The Lease Amendments

In August 2003, tenant and Bedford executed a first amended lease agreement, expanding the square footage of the rental premises to 7,717 square feet. Bedford also agreed to provide tenant with additional property improvements. Under the amendment, tenant’s rent increased. The lease termination date of August 31, 2006, remained unaffected by the amendment.

In April 2004, tenant and Bedford executed a second amendment to the lease, increasing the square footage of the premises further, to 10,961 square feet. The second amendment increased the rent to be paid through August 31, 2007. Under the second lease amendment, Bedford expended $98,942 in tenant improvements on behalf of tenant.

Mark Yorita, vice president and regional manager of Bedford, handled all of the negotiations with tenant on the lease and amendments. Bruce Meyer negotiated on behalf of tenant the first and second amendments. Yorita drafted the second lease amendment.

In April 2005, tenant again sought expansion of its leased premises. Yorita, on behalf of Bedford, negotiated and drafted a third amendment to the lease. The third amendment was in the same form as the second amendment. The lease increased the square footage to 14,838 square feet, increased the rent to be paid through August 31, 2008, and provided for additional premises improvements. Bedford spent $140,000 in tenant improvements on tenant’s benefit.

In August 2005, tenant again informed Bedford that it wished to expand its leased space. Yorita told tenant that he would do what he could to accommodate tenant and reminded tenant that the lease as amended extended through August 31, 2008.

In March 2006, in anticipation of landlord purchasing the subject property, landlord’s lender, SunAmerica Life Insurance Company, required tenant and landlord to execute a subordination agreement. Tenant also signed an estoppel certificate. Landlord was not required to sign the estoppel certificate. The estoppel certificate stated that the lease expiration date was August 31, 2008. The subordination agreement did not mention any lease termination date.
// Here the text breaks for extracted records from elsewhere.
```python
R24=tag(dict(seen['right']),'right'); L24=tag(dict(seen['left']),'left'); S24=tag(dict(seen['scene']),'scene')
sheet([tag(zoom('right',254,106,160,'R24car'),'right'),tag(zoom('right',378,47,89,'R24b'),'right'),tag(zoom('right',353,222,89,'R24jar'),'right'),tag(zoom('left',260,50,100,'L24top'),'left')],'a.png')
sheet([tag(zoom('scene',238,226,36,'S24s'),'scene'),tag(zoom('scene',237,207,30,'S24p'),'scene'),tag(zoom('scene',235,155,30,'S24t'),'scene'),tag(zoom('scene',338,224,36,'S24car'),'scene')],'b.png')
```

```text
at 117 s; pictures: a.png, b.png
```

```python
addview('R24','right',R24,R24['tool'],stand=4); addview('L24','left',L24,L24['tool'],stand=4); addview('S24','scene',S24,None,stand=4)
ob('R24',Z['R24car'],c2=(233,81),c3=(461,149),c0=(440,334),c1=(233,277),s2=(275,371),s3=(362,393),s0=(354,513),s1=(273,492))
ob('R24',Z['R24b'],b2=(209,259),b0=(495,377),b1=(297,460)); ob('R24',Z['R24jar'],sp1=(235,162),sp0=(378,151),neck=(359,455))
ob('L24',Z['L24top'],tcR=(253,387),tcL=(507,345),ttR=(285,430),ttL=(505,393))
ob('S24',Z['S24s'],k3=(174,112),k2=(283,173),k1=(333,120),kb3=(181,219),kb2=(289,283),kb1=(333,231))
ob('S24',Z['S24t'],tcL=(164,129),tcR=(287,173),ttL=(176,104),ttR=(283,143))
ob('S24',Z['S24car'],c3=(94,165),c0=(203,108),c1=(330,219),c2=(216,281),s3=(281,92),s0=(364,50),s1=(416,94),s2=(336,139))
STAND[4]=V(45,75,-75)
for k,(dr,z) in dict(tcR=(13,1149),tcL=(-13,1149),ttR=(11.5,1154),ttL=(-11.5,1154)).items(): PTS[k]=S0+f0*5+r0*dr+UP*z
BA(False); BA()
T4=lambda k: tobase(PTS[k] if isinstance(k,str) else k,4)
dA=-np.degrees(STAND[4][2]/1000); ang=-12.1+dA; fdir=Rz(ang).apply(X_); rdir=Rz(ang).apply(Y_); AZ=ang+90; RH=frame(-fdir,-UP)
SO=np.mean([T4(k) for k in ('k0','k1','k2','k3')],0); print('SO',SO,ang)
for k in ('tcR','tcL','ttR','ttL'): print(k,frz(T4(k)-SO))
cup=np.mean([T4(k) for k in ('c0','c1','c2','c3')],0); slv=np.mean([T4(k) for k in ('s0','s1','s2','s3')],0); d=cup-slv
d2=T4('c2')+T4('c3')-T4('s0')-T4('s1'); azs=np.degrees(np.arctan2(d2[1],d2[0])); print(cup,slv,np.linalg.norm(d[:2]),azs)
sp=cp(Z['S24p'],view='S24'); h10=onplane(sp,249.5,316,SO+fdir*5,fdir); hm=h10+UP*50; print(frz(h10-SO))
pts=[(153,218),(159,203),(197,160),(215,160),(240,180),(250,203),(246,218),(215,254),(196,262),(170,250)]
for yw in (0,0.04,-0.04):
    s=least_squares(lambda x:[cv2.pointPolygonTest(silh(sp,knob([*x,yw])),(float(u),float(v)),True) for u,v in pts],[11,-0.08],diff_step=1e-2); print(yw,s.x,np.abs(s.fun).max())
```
Tenant signed and returned the estoppel certificate and subordination agreement to landlord, along with a brief cover letter merely stating the documents had been signed by tenant’s vice-president and regional controller, John Hadley. There was no mention made in the cover letter that tenant had modified the documents in anyway.

In May 2006, Steve Layton, manager and principal of landlord, signed the subordination agreement, assuming that there had been no modifications by tenant to the documents.

Landlord later discovered that tenant had changed the lease termination date of August 31, 2006, to August 31, 2008, and inserted into the subordination agreement a statement that the lease terminated on August 31, 2006. These modifications and additions were not readily noticeable because they were typed in without any indication that the original language had been changed.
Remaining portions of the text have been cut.